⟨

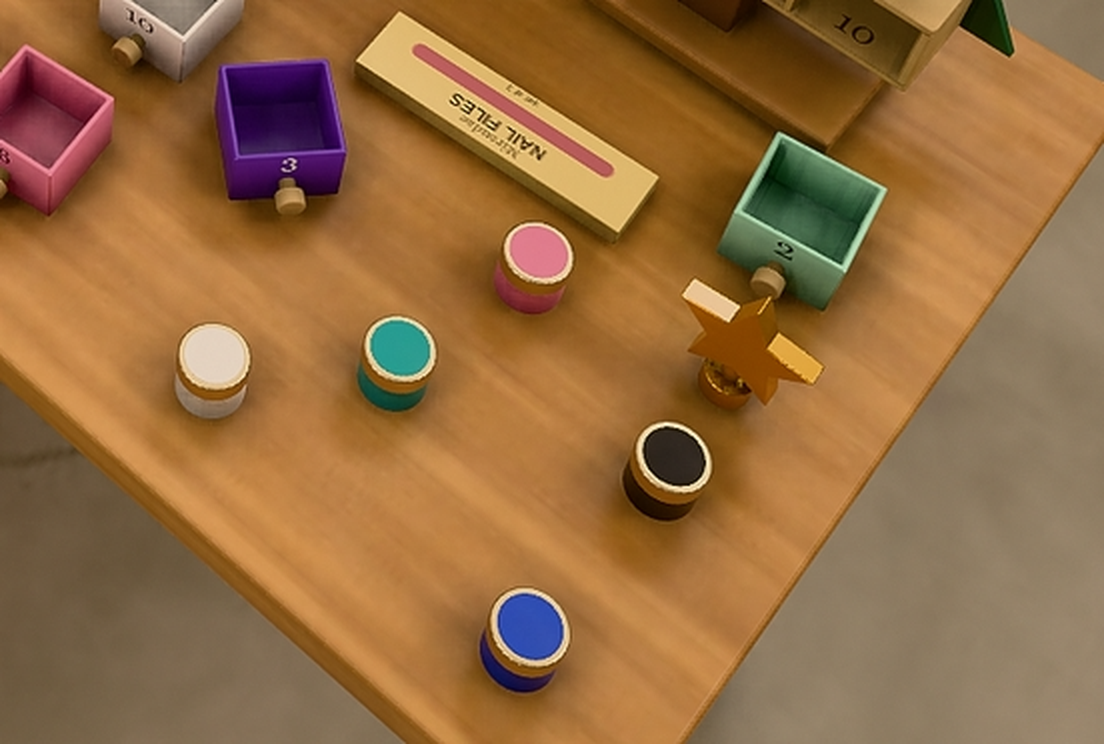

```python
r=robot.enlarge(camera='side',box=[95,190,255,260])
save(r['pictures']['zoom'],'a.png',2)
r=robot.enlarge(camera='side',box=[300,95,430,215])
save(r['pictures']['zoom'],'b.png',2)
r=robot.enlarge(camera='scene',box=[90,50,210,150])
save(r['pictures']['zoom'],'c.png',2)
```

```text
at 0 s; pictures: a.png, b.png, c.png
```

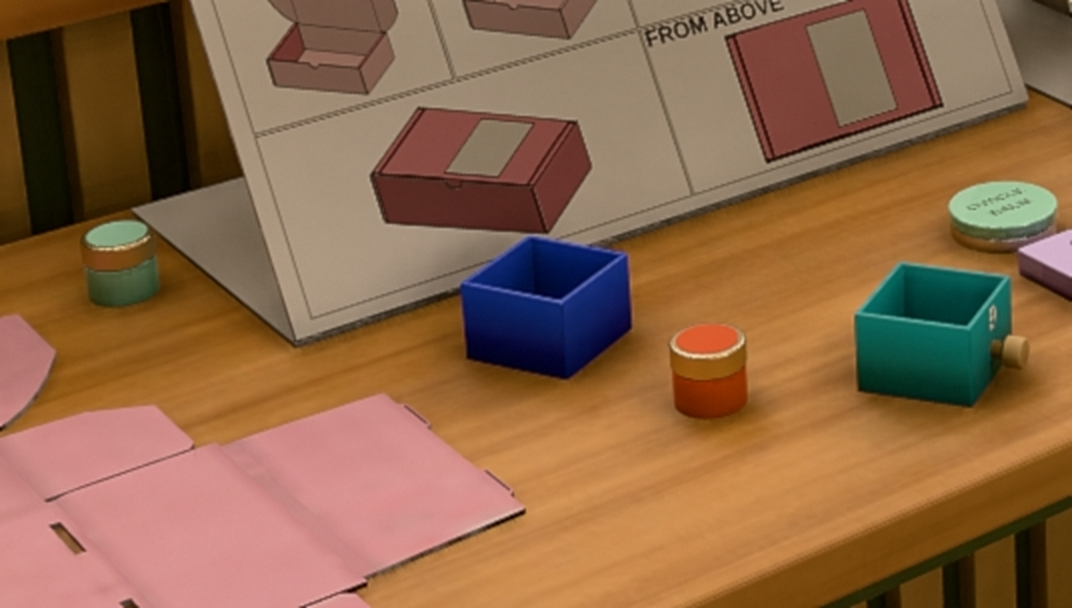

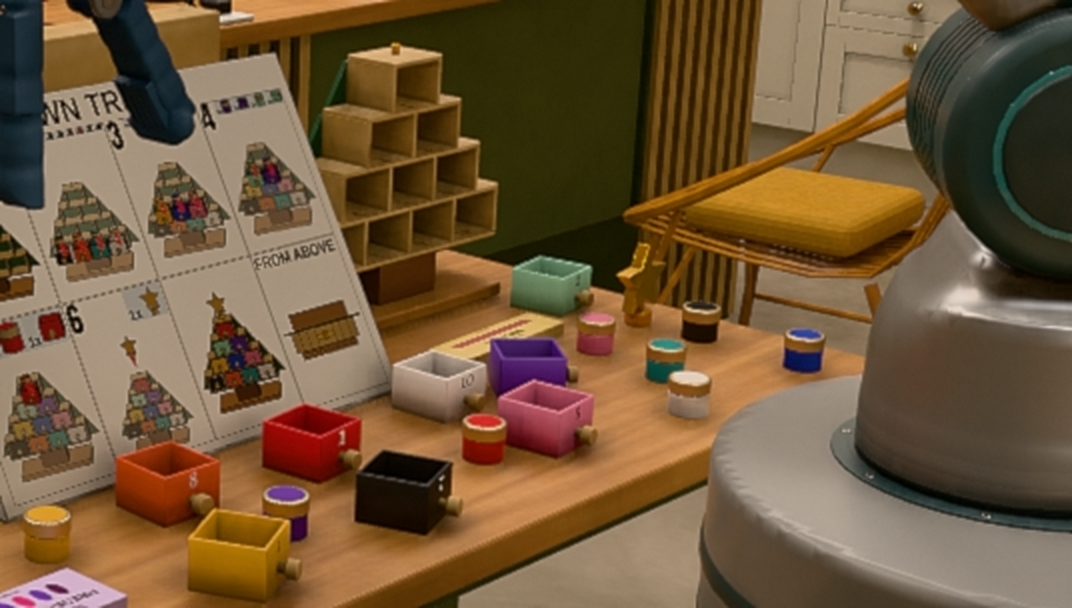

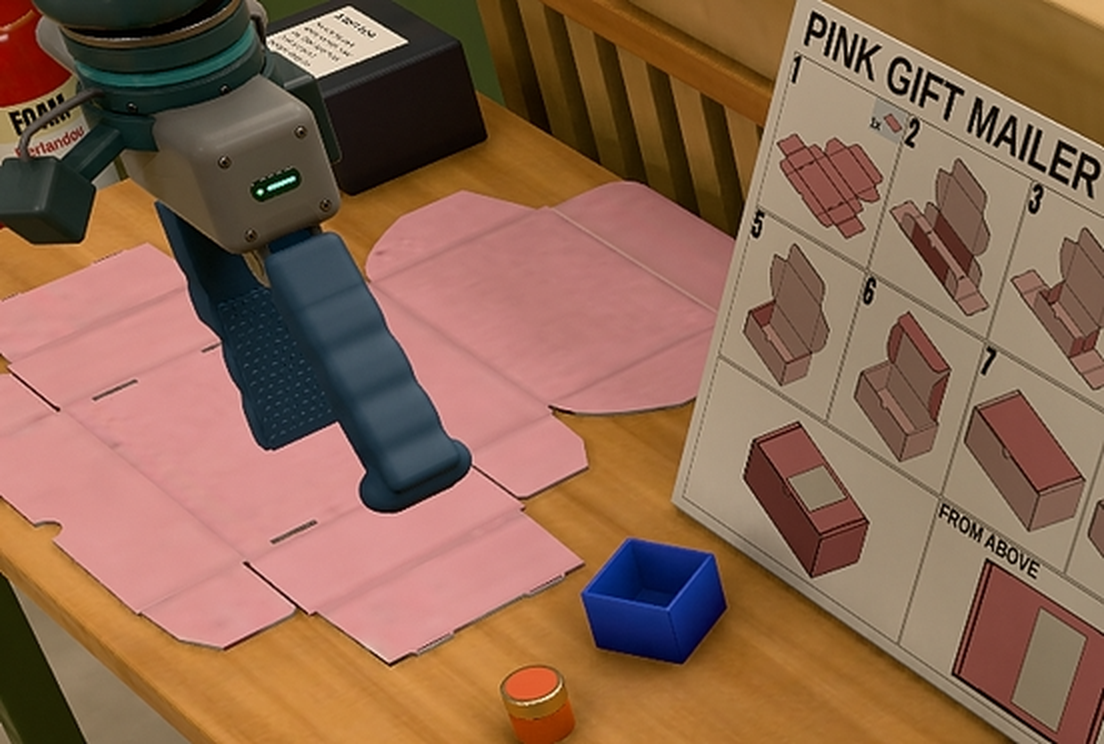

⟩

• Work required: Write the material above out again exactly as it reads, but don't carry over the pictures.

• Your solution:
```python
r=robot.enlarge(camera='side',box=[95,190,255,260])
save(r['pictures']['zoom'],'a.png',2)
r=robot.enlarge(camera='side',box=[300,95,430,215])
save(r['pictures']['zoom'],'b.png',2)
r=robot.enlarge(camera='scene',box=[90,50,210,150])
save(r['pictures']['zoom'],'c.png',2)
```

```text
at 0 s; pictures: a.png, b.png, c.png
```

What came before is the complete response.